Rob Fielding thinks the club was wrong to dismiss the Chaudry offer and here are his reasons why.
In a Sentinel article dated May 2nd, Port Vale chairman Bill Bratt has rejected the latest joint-bid by Mo Chaudry and Mark Sims without personally responding to either of them.
In the article, Mr Bratt was quoted as saying: “Mr Chaudry appears to be repeatedly subject to the misapprehension that simply because he arbitrarily announces yet another deadline to respond to one or another of his many pronouncements, that the club is obliged to jump to attention and meet that deadline.”
The article goes on to explain that Bratt purposefully snubbed the deadline.
My opinion is that the club was wrong to dismiss the offer (and I know I am not alone on that). However, even if you have doubts about Mr Chaudry and Mr Sims and support the current board, surely you would have to agree that to not personally reply to their enquiry is childish and rather pathetic.
In my view, the Chairman’s snub is fundamentally wrong on so many levels that it is difficult to know where to begin with my criticism. Nevertheless, here are just ten reasons why I find his comments to be ill-advised.
The most obvious reason why ignoring deadlines is wrong is simple: politeness. Mr Bratt is in a privileged but public-facing position and in the past he has welcomed new investment. So, is it really that difficult to communicate with potential investors when they ask for a response?

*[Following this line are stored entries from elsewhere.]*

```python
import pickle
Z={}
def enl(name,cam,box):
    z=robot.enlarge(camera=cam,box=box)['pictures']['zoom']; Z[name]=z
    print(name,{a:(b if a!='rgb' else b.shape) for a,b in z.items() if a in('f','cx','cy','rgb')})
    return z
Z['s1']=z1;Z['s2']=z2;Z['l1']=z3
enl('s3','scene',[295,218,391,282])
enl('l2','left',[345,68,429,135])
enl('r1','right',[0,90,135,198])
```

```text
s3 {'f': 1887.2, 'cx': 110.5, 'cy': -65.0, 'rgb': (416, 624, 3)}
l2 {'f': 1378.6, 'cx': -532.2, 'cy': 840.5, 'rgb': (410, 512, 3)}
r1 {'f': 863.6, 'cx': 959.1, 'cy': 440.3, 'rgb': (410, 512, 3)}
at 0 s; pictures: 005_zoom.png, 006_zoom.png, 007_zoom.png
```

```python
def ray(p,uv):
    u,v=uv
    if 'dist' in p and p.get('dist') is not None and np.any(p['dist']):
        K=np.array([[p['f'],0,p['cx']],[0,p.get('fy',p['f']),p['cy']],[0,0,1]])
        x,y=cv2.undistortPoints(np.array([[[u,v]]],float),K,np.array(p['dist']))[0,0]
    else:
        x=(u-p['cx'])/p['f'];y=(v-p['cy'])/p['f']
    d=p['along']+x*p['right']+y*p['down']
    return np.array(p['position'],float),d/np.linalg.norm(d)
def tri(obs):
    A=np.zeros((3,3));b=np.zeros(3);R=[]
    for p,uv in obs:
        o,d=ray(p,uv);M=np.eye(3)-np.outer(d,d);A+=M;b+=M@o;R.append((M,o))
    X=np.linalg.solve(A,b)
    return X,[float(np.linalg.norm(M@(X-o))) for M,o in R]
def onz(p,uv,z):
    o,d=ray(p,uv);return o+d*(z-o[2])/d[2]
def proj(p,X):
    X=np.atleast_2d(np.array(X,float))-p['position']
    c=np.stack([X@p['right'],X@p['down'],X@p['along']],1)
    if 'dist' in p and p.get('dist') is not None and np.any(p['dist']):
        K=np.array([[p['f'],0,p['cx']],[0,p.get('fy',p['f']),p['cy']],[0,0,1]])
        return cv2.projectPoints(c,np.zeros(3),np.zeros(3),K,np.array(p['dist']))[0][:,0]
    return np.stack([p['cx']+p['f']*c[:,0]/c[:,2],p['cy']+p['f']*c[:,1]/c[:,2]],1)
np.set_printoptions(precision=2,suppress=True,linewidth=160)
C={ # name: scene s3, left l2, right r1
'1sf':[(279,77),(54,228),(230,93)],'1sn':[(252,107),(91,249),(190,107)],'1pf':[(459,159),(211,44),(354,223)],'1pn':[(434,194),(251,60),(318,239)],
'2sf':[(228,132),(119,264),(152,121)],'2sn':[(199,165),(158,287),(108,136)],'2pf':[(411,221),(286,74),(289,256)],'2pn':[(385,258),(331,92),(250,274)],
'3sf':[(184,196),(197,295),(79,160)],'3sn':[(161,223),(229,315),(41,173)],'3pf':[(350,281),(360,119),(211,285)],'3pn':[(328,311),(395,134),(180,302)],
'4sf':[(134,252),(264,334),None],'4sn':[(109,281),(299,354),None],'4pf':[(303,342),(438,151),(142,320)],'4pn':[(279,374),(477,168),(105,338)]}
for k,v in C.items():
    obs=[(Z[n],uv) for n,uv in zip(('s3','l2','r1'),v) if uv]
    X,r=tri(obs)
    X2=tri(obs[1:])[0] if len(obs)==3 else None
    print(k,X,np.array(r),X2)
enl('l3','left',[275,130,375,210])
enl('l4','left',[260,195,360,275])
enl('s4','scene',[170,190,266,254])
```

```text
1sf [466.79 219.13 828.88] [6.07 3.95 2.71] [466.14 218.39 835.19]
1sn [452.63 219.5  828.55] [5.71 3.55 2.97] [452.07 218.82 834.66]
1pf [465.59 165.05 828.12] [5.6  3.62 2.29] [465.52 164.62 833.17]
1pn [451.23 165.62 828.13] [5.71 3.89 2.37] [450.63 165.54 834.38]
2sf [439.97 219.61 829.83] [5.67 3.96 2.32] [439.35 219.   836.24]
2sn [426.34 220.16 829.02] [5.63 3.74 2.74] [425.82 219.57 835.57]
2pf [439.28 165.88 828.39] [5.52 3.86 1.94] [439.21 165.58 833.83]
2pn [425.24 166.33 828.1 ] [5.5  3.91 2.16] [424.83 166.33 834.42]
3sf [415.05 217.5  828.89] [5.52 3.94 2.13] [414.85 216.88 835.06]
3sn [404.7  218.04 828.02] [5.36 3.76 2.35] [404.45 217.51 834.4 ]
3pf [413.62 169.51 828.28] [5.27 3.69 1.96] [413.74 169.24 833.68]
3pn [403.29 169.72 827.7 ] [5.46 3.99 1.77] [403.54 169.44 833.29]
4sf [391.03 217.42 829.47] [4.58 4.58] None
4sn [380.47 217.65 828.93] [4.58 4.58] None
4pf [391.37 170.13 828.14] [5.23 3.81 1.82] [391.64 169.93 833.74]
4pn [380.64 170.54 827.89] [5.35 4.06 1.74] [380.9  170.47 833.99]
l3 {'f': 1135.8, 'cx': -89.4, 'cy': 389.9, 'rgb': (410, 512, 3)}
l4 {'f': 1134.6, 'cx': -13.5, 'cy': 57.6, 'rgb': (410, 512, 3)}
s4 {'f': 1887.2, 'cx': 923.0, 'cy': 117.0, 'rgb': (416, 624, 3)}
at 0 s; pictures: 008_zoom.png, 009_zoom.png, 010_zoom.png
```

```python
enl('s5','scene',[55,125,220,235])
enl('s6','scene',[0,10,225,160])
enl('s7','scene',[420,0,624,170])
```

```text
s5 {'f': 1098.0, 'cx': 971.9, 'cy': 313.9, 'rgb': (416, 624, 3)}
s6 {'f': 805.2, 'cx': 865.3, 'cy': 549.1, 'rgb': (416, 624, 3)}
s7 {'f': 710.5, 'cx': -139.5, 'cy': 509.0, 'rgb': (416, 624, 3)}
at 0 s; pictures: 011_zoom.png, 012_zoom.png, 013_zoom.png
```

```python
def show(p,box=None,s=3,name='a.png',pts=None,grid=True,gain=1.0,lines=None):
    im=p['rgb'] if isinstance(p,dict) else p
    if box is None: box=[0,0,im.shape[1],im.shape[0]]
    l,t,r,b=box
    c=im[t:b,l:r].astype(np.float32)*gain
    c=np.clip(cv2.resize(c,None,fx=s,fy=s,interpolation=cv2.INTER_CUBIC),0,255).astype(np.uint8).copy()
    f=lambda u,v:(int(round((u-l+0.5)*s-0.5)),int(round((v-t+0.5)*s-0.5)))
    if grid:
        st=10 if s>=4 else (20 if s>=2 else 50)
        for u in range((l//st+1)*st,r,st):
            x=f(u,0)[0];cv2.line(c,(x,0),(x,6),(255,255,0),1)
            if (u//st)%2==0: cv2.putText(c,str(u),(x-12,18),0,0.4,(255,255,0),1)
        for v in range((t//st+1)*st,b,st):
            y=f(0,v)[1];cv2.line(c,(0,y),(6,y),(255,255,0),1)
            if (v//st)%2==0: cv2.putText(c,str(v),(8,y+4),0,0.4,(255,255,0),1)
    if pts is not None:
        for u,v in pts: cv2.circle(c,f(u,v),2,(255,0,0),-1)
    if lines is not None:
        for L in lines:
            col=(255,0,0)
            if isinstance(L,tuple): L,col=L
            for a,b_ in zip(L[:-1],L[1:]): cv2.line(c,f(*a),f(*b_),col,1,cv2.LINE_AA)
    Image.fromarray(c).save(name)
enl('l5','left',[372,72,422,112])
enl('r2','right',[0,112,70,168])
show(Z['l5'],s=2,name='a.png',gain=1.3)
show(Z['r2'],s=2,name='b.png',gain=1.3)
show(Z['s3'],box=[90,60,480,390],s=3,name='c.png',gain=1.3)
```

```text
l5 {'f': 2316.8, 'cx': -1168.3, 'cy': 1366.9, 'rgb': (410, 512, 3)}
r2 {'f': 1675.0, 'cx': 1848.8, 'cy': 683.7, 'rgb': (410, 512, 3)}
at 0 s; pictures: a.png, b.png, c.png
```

2. Communication is simple
I would assume Mr Bratt has the services of the Vale Park secretary, therefore would it really be too much trouble to draft a quick reply, even if that response is a rejection letter? Would it take any longer than ten or perhaps fifteen minutes to prepare and print a response?
Mr Bratt makes it sound like responding to demands is an ordeal (note the use of the phrase “the club is obliged to jump to attention” which implies that it is an inconvenience). Well, sorry Bill, but this fan *would* expect the club to jump to attention if someone wants an answer on whether his multi-million investment is acceptable.
On a similar note to point three, I would also point out that as Chairman of Port Vale, Bill Bratt is, in effect, the figurehead of Port Vale FC. The Chairman has a duty and responsibility to shareholders and fans to represent the club in a positive light. Snubbing investors means he is failing in that duty.
In our working lives, I am sure we all have to deal with people that we do not like or respect. Regardless of Mr Bratt’s obvious personal issues with Mr Chaudry, there is still no excuse to not treat his enquiries professionally and courteously.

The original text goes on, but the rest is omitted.